Может, и мучит… Непросто изъять из памяти — и из сердца — облик того, кому нанесла незаслуженную обиду за этим вот овальным столом. Протестующее треньканье ложечки навек застряло в ушах.
— Одета. Какой ты, доченька, наметила парк?
Машу тянуло в сторону Речного вокзала, поехали прямо туда. Сугробы первозданной ослепительной белизны обступили каждую утоптанную дорожку. Деревья не кажут ни зелени хвои, ни черных сучков — ветви, все, какие ни есть, застланы снежным густым покровом, иные гнутся под ним. Припорошены снегом и причалы у порта, вода скована льдом.
— Мама, как ты думаешь, Волга замерзла?
— Кто ее знает.
— Неужели и в Астрахани бывает мороз?
— Астрахань, Астрахань… Она у тебя на особом счету.
— Возможно, и на особом!
Не сняв рукавичек, Маша быстро лепит снежок и целится в один из множества встрепанных силуэтов, чернеющих на усыпанной снегом сосне. Галка? Ворона? Вспугнутая птица взлетает, Маша за ней не следит. Она сама мысленно унеслась в самый южный пункт своего водного путешествия. В том городе в кинотеатре «Октябрь», который славится зимним садом, они с Михайлом вдвоем, поотстав от других экскурсантов, застряли под финиковой пальмой, стали что-то выяснять и перешли незаметно на «ты». Причем как-то одновременно. «Ты, Машенька, слушай, что я скажу…» — «Нет, ты меня слушай…» Маша, так уж к слову пришлось, похвастала своим — можно сказать, с колыбели — близким знакомством со специалистом по атмосферным явлениям. Ее сообразительный спутник тут же подвел ее к очень редкому дереву. У того дерева ползучие ветки и плотная лакированная листва, которая заменяет самый точный барометр. Про то сообщал пояснительный текст, составленный специалистами по линии дяди Стася. Всякий раз в предвестье дождя на листьях проступают капли-дождинки. Оба разом воскликнули: «Ты представляешь себе?!»
Теперь молодежь норовит с первого знакомства перейти на «ты», но у них, у двоих, вплоть до Астрахани разговор велся по-взрослому, по-серьезному.
На обратном пути только и слышалось: «Ах ты, моя…»
«Моя», да к тому ж «дорогая».
«Дорогая», а по расставании ни слуху ни духу.
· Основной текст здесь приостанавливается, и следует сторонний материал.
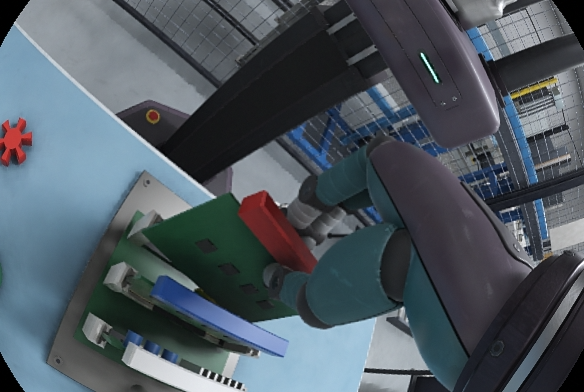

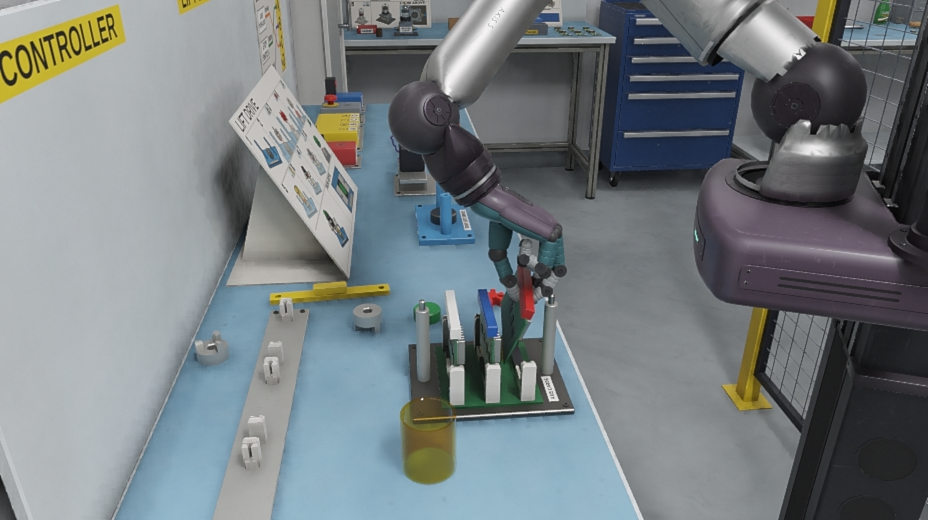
Мучил до Ноябрьских, и то отделался вежливым поздравлением. До той красивой открытки шли сплошные терзания. В мозговых извилинах Маши безжалостно возникала запавшая туда еще с прощального вечера самодеятельности чувствительная частушка.
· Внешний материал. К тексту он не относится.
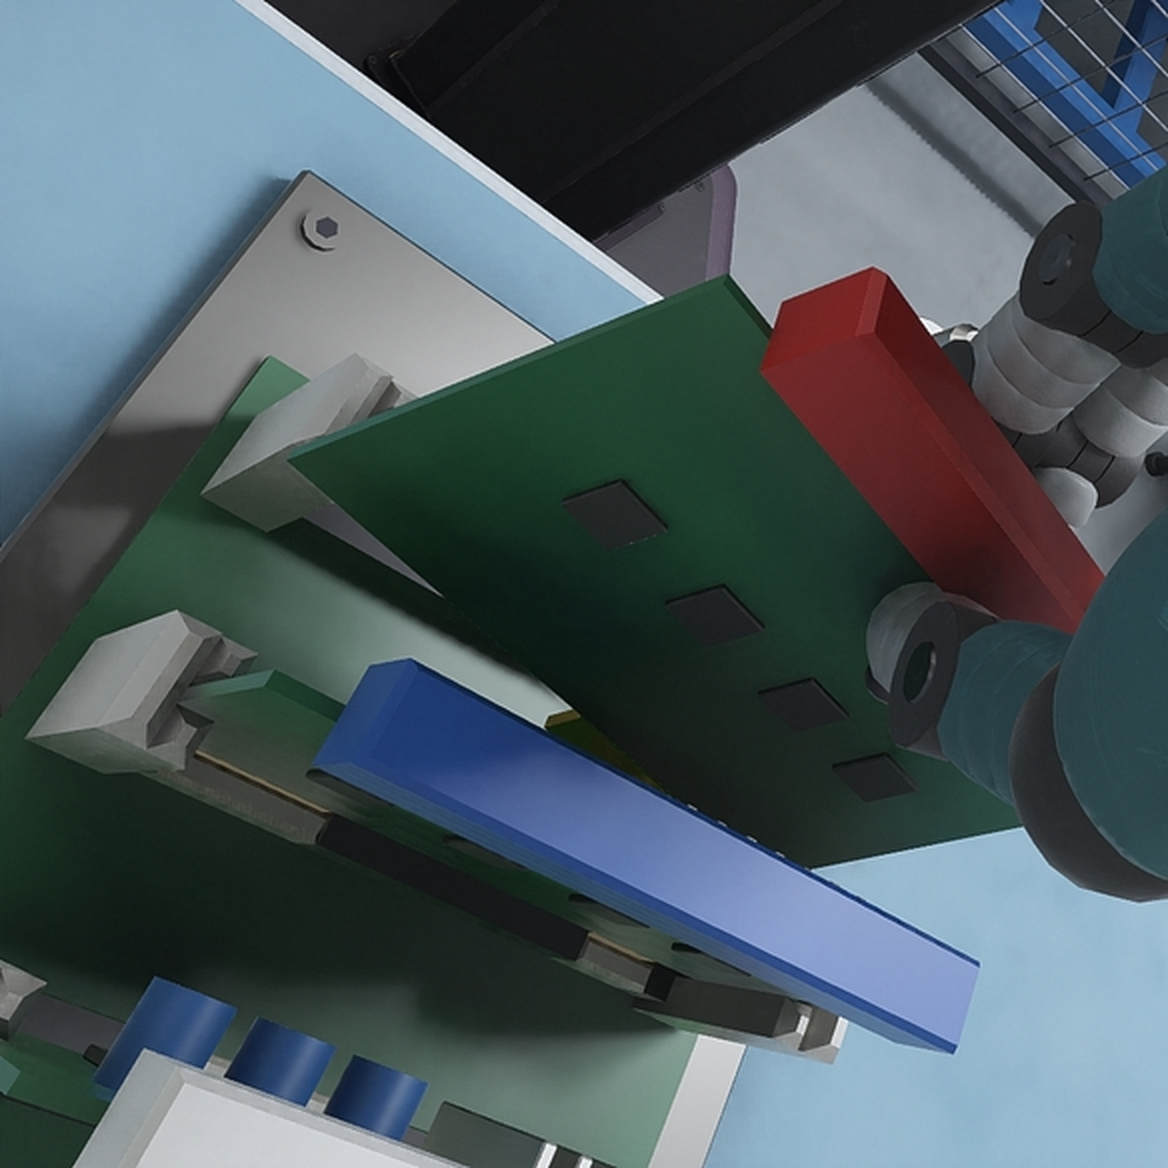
Волга была тиха и спокойна, но корма шлюпочной палубы буквально трещала от битком набившихся пассажиров. Предстояло организованное прощание с плавучим домом, с обретенными здесь друзьями. Мероприятие проходило живо и весело, массовик был в ударе. И вдруг скромная щупленькая туристка, повязавшись платочком, взобралась на возвышение и заунывным тоненьким голоском возьми да исполни грустный-прегрустный куплет. Нашлись, наверное, девушки, которым то пение проникло в самое сердце. В Машино — нет! Не то было настроение!
Зато по возвращении в Москву, пока не извлекла из ящика, в куче других поздравлений, открытку со штампом «Забойск-Антрацит», тот тоскливый мотив извел Машу вконец. И мотив, и до слез прошибающие слова: «Зеленая могилка травою поросла, молоденькая девочка любовью померла».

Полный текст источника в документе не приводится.